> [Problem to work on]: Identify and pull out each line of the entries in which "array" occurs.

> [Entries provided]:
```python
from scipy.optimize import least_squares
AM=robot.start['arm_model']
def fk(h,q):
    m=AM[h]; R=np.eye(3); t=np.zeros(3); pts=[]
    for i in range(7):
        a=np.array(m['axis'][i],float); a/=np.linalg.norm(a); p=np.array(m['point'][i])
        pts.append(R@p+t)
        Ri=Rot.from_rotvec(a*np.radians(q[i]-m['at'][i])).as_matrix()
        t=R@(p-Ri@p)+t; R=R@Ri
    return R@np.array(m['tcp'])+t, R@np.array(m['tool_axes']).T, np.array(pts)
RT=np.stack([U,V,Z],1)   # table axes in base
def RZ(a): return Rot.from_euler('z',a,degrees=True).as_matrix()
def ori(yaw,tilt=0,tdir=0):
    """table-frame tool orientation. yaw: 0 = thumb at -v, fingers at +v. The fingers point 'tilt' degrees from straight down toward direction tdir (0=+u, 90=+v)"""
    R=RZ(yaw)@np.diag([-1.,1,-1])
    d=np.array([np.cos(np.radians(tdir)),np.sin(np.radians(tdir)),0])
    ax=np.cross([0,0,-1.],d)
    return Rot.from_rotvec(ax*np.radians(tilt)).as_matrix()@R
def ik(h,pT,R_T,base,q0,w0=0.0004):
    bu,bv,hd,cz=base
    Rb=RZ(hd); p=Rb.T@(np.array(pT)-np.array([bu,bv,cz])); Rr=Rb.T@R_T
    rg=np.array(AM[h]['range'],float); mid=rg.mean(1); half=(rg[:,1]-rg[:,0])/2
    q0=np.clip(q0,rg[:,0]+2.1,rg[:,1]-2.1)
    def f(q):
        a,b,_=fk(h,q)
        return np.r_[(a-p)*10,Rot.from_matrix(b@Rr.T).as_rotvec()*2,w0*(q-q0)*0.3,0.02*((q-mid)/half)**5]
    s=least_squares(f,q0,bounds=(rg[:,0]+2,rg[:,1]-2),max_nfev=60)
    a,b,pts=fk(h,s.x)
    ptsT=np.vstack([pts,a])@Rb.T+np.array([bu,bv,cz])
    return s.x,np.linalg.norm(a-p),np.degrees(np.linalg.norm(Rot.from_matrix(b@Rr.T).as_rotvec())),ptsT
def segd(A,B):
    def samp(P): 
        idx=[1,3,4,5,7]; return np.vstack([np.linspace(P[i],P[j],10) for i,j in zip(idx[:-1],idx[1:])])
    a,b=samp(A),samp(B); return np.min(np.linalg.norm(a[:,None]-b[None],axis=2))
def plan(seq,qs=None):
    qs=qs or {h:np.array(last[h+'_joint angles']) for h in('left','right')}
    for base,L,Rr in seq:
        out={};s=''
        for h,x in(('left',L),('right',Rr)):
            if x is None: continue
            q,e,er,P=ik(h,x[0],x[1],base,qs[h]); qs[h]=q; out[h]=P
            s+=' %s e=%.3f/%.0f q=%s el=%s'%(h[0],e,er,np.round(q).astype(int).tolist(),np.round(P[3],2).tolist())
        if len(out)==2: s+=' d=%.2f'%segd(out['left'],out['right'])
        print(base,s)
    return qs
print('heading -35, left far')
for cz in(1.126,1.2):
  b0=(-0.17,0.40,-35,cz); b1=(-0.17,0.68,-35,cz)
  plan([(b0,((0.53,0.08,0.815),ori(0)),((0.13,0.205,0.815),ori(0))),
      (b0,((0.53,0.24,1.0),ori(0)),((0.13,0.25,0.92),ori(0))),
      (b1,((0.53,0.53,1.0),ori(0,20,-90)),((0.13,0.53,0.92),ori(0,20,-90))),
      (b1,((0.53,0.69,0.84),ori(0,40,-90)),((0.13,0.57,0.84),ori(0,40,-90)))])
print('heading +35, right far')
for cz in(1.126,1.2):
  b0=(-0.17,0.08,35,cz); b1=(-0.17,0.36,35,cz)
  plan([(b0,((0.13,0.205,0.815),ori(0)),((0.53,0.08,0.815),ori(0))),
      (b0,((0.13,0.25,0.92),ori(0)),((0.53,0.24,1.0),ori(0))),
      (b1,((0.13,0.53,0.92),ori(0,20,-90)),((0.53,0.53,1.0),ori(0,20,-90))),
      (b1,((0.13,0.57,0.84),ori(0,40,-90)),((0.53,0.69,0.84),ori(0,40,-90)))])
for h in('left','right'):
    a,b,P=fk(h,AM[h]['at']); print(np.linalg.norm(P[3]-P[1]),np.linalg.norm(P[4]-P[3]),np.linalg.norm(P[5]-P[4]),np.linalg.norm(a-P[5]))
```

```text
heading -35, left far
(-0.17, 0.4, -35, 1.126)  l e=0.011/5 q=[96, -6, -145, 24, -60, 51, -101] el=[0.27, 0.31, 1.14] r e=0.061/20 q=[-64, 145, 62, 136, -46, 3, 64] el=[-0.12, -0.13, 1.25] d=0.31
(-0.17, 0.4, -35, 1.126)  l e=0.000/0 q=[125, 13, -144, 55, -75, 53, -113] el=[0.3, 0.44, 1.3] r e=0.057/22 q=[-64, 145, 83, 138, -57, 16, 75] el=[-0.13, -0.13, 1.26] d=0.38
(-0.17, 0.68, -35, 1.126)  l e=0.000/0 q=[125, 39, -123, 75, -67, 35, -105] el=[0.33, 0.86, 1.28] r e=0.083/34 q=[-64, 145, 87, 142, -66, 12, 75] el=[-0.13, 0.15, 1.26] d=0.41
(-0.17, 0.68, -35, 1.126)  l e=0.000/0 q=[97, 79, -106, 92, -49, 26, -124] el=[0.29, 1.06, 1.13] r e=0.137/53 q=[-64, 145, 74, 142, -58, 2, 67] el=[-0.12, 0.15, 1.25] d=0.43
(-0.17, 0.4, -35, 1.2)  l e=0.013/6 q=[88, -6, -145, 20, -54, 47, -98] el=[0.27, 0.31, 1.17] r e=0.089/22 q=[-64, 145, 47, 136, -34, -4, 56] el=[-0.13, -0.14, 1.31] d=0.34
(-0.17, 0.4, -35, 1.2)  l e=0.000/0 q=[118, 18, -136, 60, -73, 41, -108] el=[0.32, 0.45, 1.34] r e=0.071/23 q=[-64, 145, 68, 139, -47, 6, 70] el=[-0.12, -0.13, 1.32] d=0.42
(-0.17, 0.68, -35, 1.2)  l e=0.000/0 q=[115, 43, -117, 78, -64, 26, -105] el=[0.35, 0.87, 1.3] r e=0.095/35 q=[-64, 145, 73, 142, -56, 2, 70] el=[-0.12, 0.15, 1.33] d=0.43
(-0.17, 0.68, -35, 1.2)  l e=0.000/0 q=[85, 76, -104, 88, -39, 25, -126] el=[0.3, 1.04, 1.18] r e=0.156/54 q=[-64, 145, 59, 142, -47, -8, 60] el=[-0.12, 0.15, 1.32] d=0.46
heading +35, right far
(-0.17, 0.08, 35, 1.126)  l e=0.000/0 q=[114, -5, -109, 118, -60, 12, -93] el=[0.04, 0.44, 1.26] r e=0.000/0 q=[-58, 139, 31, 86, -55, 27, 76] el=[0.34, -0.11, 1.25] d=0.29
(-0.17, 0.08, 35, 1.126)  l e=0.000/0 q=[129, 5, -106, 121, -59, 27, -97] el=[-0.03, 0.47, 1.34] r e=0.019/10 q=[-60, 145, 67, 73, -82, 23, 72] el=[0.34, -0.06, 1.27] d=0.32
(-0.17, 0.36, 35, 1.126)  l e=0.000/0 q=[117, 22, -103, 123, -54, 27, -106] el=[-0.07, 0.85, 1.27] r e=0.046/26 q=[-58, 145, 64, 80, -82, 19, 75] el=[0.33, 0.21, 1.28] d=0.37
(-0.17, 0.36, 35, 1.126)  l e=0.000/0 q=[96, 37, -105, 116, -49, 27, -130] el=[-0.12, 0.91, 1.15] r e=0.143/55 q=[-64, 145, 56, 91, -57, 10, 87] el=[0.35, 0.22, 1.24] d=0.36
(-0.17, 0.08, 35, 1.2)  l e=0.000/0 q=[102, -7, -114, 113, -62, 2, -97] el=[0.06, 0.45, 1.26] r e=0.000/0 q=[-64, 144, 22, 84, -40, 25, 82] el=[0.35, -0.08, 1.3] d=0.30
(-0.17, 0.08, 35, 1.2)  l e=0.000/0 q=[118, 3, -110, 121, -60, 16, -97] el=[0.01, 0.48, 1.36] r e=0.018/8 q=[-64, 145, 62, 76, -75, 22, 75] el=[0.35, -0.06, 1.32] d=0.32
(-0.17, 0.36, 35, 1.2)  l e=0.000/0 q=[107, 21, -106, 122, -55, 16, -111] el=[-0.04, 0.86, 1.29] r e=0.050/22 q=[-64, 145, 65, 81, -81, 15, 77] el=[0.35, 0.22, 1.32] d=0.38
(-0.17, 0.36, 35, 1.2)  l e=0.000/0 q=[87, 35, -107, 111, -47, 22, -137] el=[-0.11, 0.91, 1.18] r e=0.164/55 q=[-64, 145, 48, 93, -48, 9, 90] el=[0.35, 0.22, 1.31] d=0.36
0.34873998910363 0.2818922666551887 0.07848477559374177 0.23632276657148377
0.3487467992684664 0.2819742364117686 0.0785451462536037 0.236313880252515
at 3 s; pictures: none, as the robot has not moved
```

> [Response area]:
        a=np.array(m['axis'][i],float); a/=np.linalg.norm(a); p=np.array(m['point'][i])
    return R@np.array(m['tcp'])+t, R@np.array(m['tool_axes']).T, np.array(pts)
    d=np.array([np.cos(np.radians(tdir)),np.sin(np.radians(tdir)),0])
    Rb=RZ(hd); p=Rb.T@(np.array(pT)-np.array([bu,bv,cz])); Rr=Rb.T@R_T
    rg=np.array(AM[h]['range'],float); mid=rg.mean(1); half=(rg[:,1]-rg[:,0])/2
    ptsT=np.vstack([pts,a])@Rb.T+np.array([bu,bv,cz])
    qs=qs or {h:np.array(last[h+'_joint angles']) for h in('left','right')}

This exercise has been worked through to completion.